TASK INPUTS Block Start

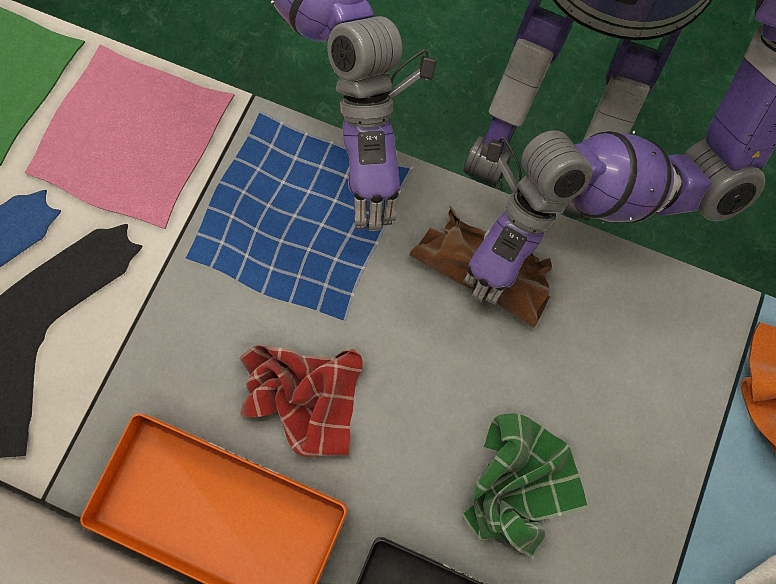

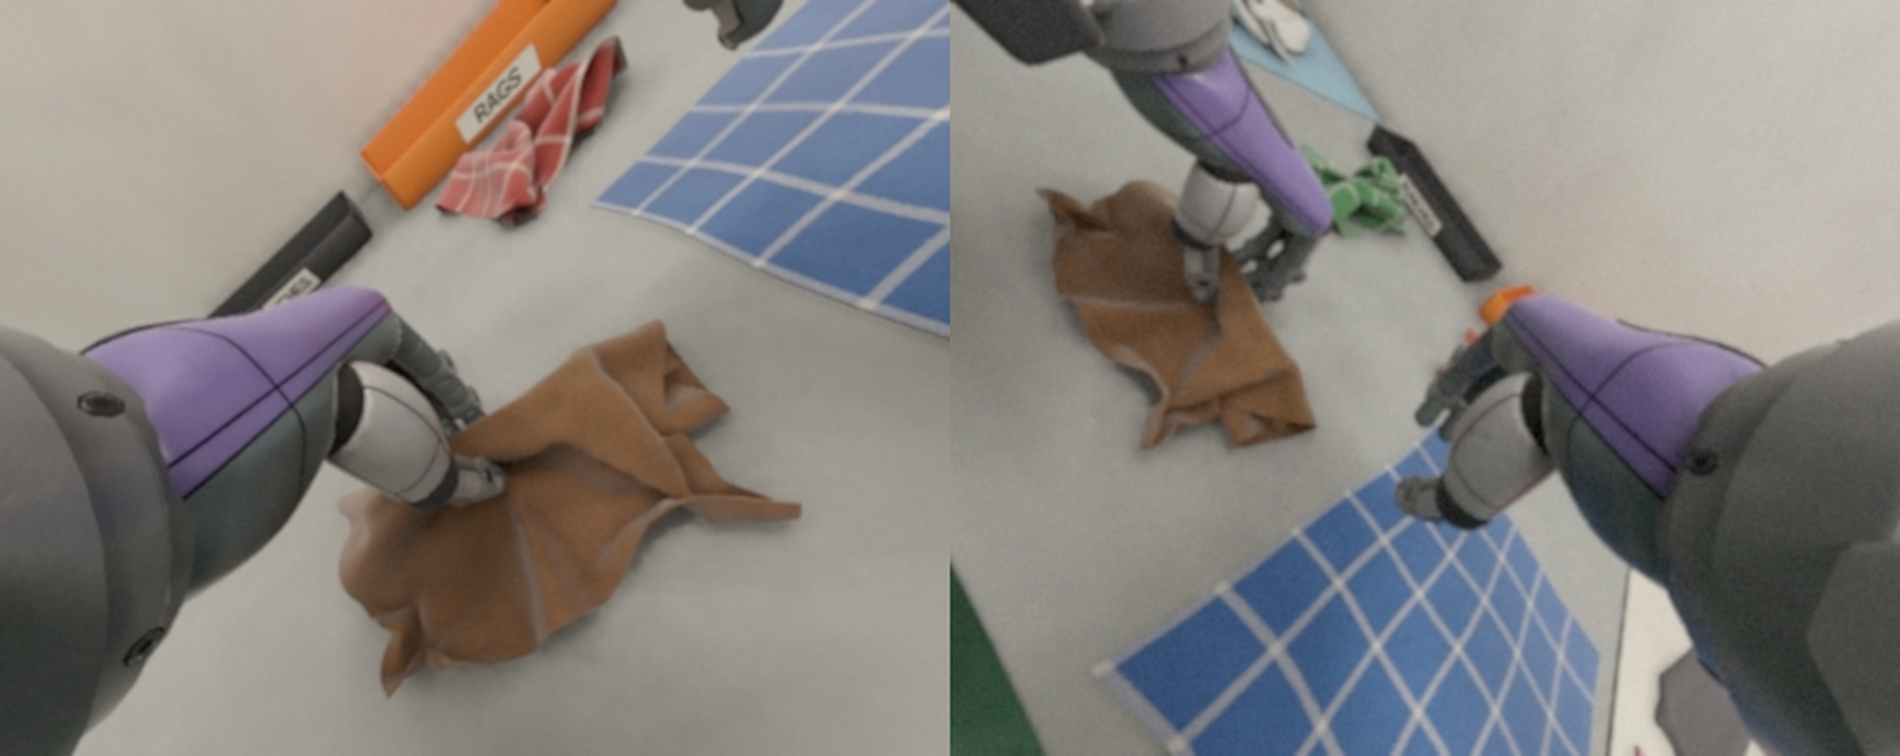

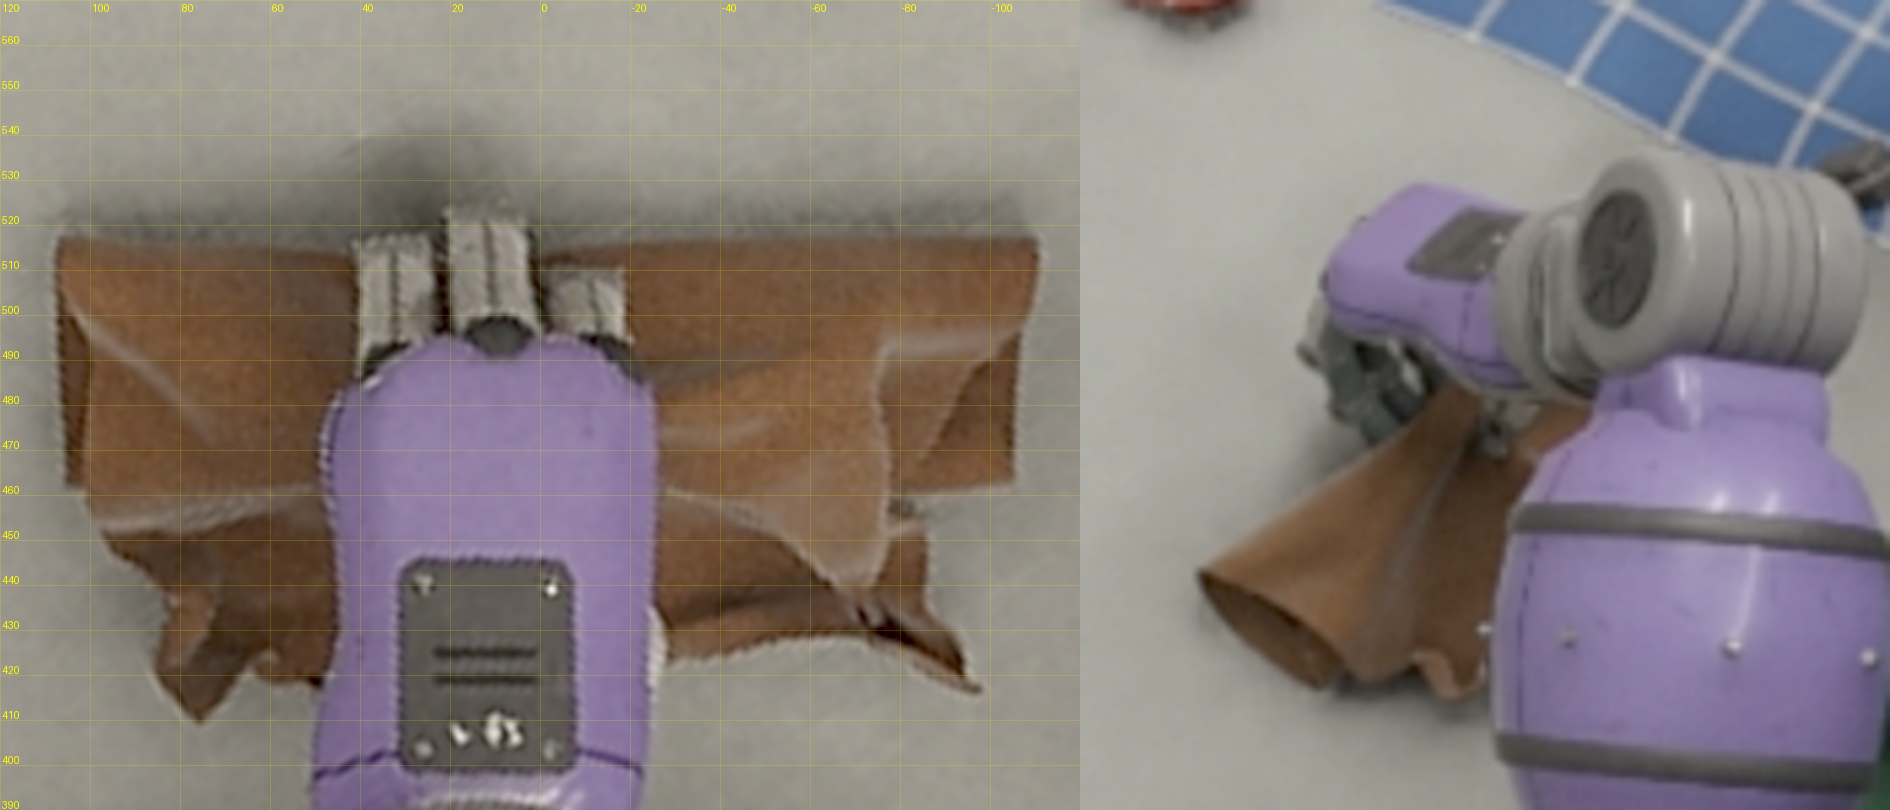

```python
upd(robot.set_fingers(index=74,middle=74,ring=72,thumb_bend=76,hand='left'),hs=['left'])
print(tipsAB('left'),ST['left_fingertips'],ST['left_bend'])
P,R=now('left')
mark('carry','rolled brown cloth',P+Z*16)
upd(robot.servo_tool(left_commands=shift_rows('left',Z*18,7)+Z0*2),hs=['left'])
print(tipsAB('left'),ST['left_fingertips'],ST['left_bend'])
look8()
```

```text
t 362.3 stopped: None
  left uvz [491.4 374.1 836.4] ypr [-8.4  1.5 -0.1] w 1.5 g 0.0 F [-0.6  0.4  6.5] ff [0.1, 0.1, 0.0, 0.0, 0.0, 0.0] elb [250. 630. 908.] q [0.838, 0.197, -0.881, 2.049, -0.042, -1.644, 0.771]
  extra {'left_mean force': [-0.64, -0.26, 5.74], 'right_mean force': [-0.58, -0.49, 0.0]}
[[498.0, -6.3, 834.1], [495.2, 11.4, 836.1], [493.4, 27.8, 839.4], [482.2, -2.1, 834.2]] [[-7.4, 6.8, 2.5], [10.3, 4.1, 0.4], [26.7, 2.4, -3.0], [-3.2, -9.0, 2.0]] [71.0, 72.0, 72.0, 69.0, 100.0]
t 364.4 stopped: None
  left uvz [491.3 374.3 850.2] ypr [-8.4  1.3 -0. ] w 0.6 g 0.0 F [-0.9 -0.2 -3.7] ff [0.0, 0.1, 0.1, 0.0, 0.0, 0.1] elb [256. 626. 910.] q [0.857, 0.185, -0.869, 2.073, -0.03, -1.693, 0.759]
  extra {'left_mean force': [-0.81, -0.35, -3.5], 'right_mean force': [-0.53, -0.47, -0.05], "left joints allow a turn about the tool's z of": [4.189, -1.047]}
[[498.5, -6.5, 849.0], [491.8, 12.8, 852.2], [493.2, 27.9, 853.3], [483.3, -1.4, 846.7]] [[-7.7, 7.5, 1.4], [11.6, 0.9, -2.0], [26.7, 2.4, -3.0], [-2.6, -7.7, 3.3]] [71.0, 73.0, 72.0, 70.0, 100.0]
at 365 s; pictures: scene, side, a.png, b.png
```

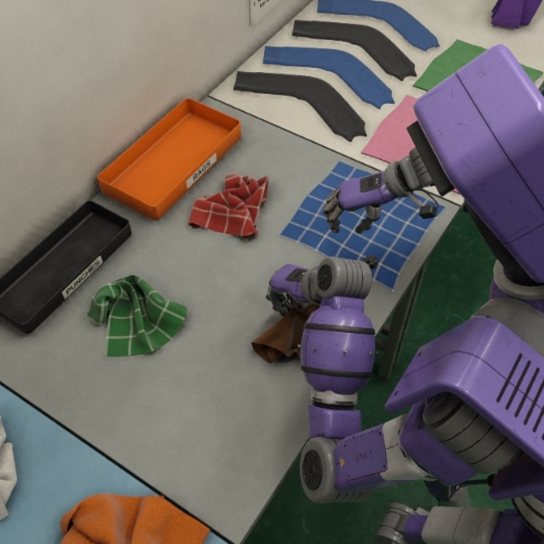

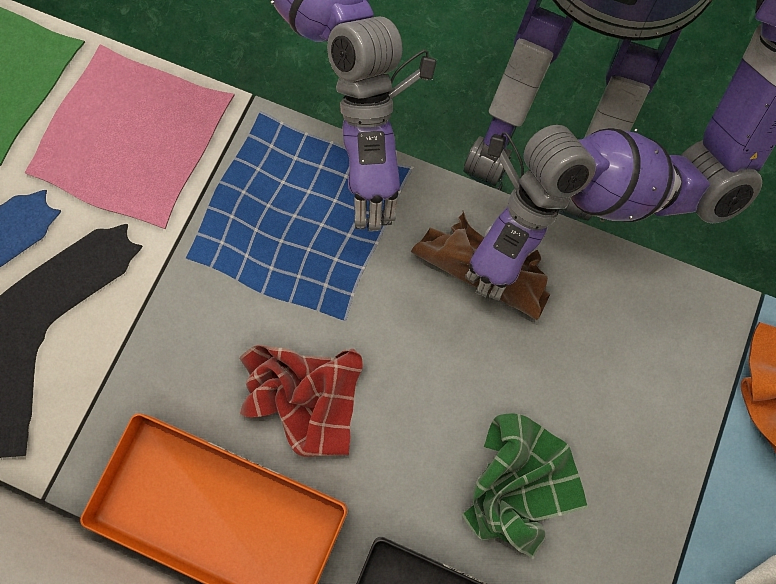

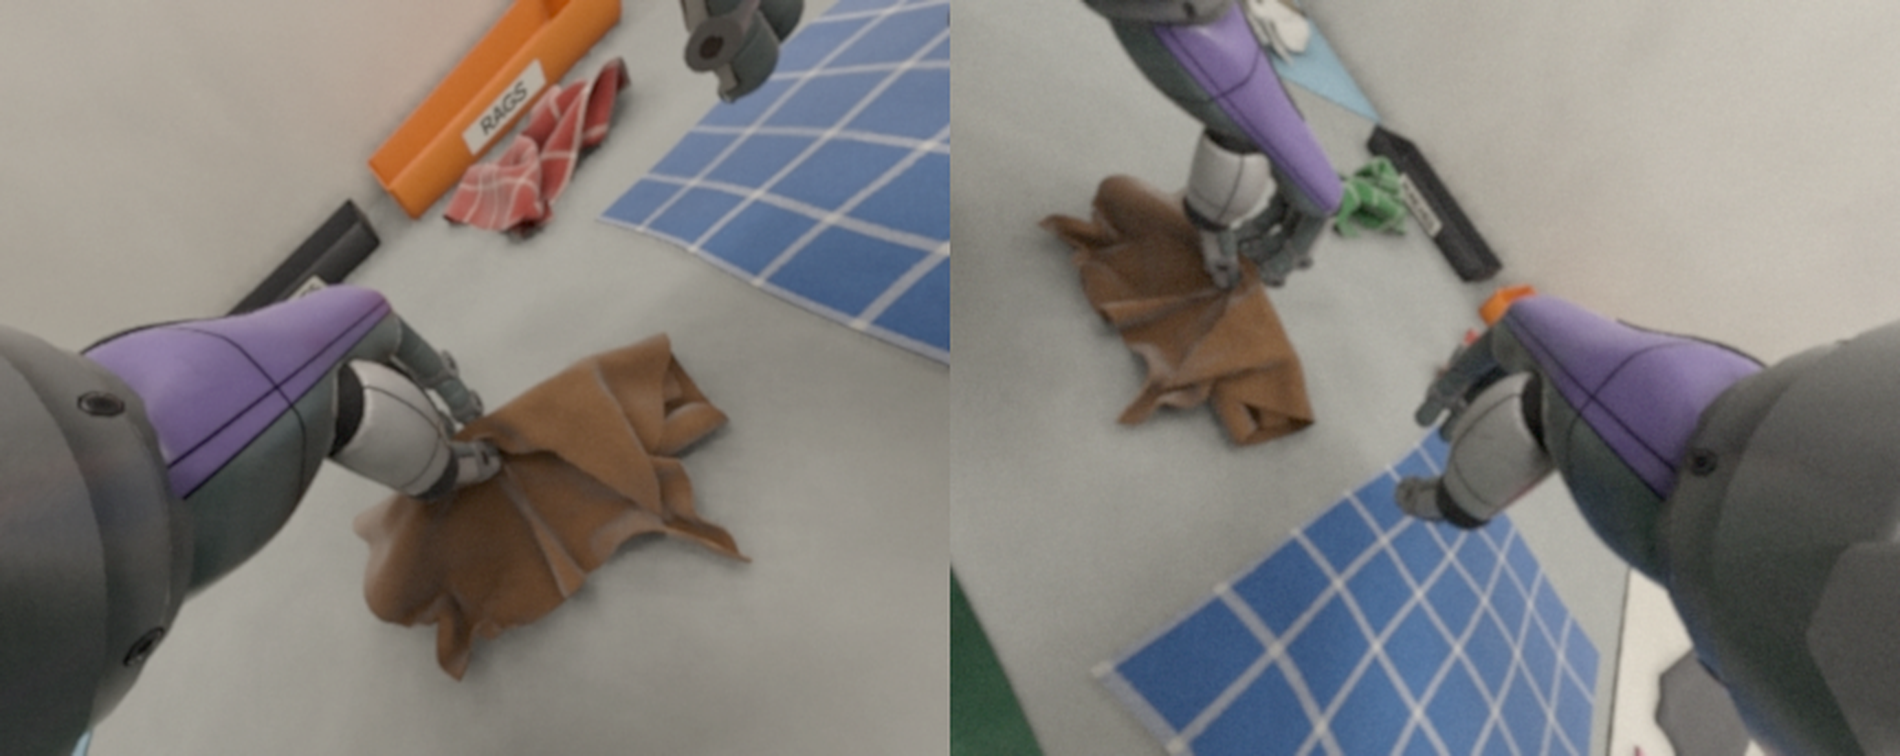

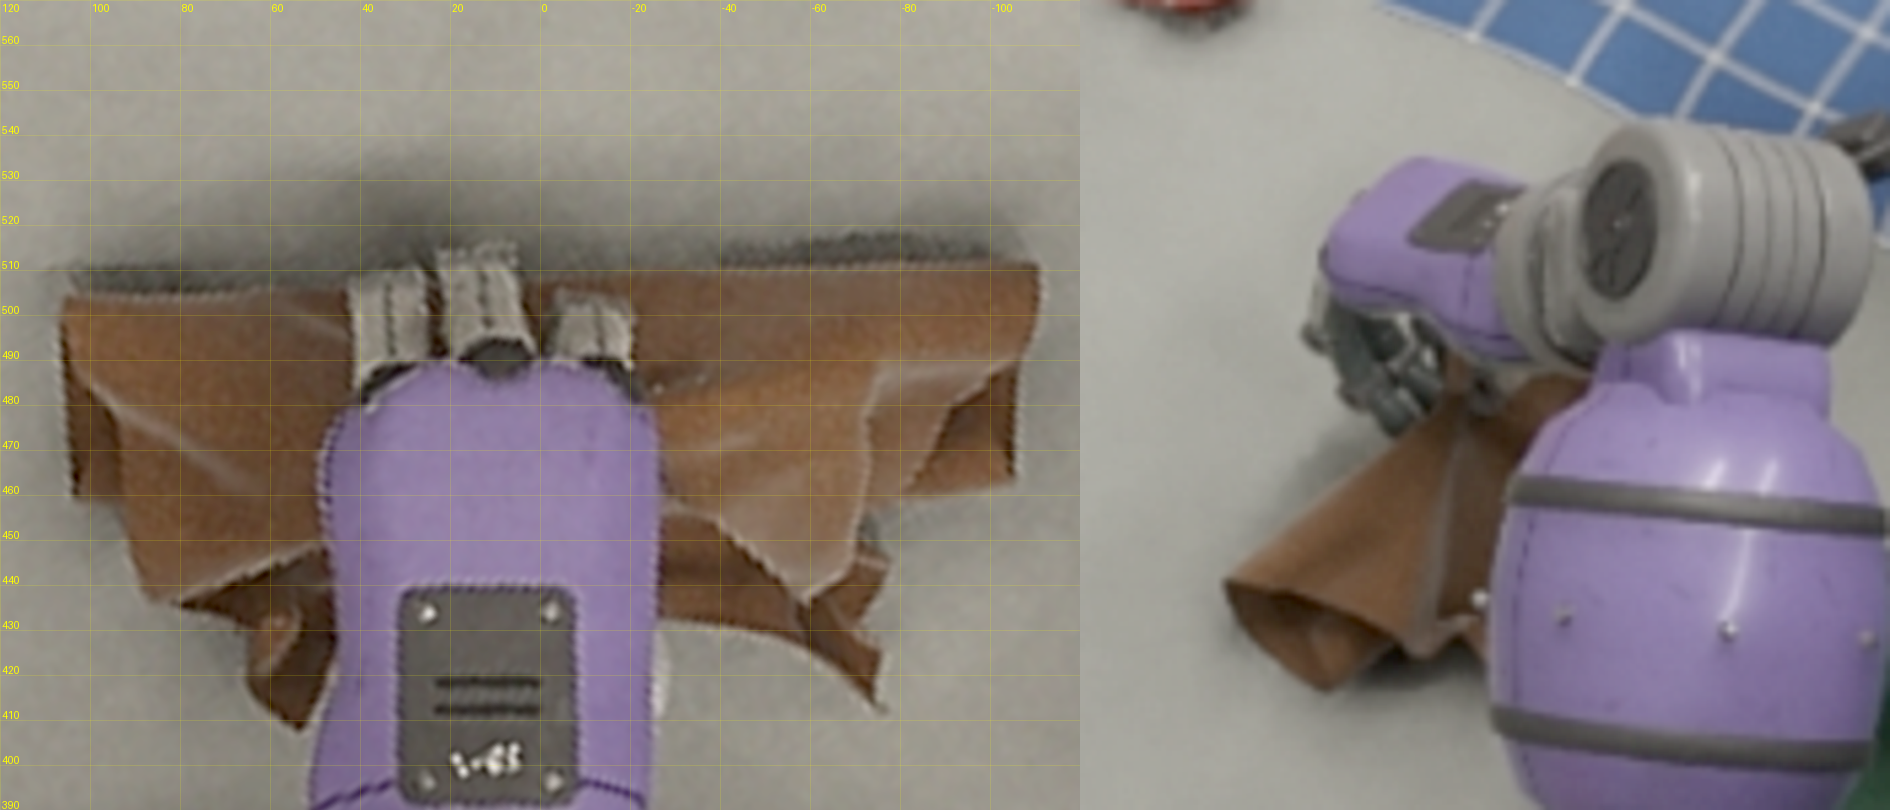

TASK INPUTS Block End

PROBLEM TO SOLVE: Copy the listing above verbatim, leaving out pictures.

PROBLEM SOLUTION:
```python
upd(robot.set_fingers(index=74,middle=74,ring=72,thumb_bend=76,hand='left'),hs=['left'])
print(tipsAB('left'),ST['left_fingertips'],ST['left_bend'])
P,R=now('left')
mark('carry','rolled brown cloth',P+Z*16)
upd(robot.servo_tool(left_commands=shift_rows('left',Z*18,7)+Z0*2),hs=['left'])
print(tipsAB('left'),ST['left_fingertips'],ST['left_bend'])
look8()
```

```text
t 362.3 stopped: None
  left uvz [491.4 374.1 836.4] ypr [-8.4  1.5 -0.1] w 1.5 g 0.0 F [-0.6  0.4  6.5] ff [0.1, 0.1, 0.0, 0.0, 0.0, 0.0] elb [250. 630. 908.] q [0.838, 0.197, -0.881, 2.049, -0.042, -1.644, 0.771]
  extra {'left_mean force': [-0.64, -0.26, 5.74], 'right_mean force': [-0.58, -0.49, 0.0]}
[[498.0, -6.3, 834.1], [495.2, 11.4, 836.1], [493.4, 27.8, 839.4], [482.2, -2.1, 834.2]] [[-7.4, 6.8, 2.5], [10.3, 4.1, 0.4], [26.7, 2.4, -3.0], [-3.2, -9.0, 2.0]] [71.0, 72.0, 72.0, 69.0, 100.0]
t 364.4 stopped: None
  left uvz [491.3 374.3 850.2] ypr [-8.4  1.3 -0. ] w 0.6 g 0.0 F [-0.9 -0.2 -3.7] ff [0.0, 0.1, 0.1, 0.0, 0.0, 0.1] elb [256. 626. 910.] q [0.857, 0.185, -0.869, 2.073, -0.03, -1.693, 0.759]
  extra {'left_mean force': [-0.81, -0.35, -3.5], 'right_mean force': [-0.53, -0.47, -0.05], "left joints allow a turn about the tool's z of": [4.189, -1.047]}
[[498.5, -6.5, 849.0], [491.8, 12.8, 852.2], [493.2, 27.9, 853.3], [483.3, -1.4, 846.7]] [[-7.7, 7.5, 1.4], [11.6, 0.9, -2.0], [26.7, 2.4, -3.0], [-2.6, -7.7, 3.3]] [71.0, 73.0, 72.0, 70.0, 100.0]
at 365 s; pictures: scene, side, a.png, b.png
```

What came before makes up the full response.